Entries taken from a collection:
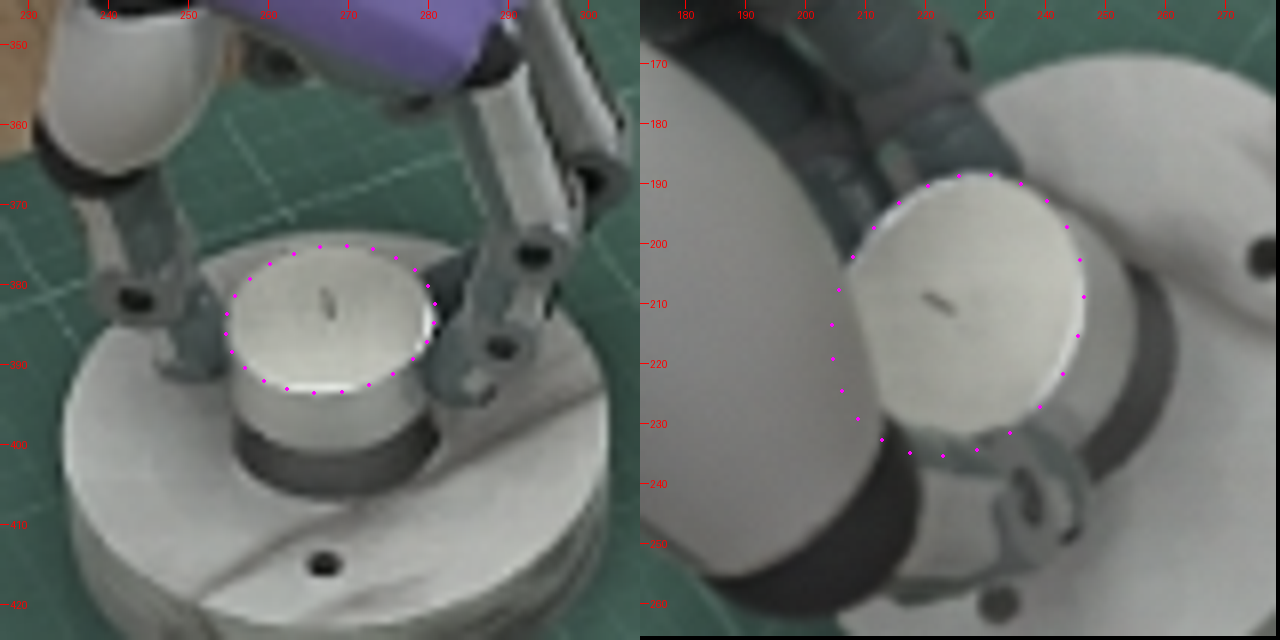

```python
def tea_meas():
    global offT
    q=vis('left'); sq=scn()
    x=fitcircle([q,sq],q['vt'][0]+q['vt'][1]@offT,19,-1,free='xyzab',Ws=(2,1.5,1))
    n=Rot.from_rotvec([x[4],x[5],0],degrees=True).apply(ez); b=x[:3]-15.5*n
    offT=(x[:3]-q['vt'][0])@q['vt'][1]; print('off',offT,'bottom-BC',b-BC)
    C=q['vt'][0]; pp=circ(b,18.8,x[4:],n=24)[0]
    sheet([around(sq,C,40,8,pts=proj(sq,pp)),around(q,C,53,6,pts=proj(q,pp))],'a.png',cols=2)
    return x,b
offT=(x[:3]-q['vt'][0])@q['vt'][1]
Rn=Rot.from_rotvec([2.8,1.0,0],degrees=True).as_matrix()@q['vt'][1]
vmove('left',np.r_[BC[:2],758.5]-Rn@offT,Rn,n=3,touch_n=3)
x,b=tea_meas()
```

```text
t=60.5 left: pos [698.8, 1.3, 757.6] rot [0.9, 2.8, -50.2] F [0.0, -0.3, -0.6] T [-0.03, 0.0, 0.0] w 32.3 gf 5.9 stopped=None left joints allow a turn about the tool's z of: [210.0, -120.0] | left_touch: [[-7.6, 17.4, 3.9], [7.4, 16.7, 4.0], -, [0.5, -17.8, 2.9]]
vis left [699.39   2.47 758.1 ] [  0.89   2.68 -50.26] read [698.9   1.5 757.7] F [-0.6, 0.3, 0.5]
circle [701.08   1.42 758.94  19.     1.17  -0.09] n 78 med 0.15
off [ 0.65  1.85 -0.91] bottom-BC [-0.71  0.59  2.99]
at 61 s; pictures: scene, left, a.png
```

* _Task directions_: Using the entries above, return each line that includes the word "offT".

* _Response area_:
    global offT
    x=fitcircle([q,sq],q['vt'][0]+q['vt'][1]@offT,19,-1,free='xyzab',Ws=(2,1.5,1))
    offT=(x[:3]-q['vt'][0])@q['vt'][1]; print('off',offT,'bottom-BC',b-BC)
offT=(x[:3]-q['vt'][0])@q['vt'][1]
vmove('left',np.r_[BC[:2],758.5]-Rn@offT,Rn,n=3,touch_n=3)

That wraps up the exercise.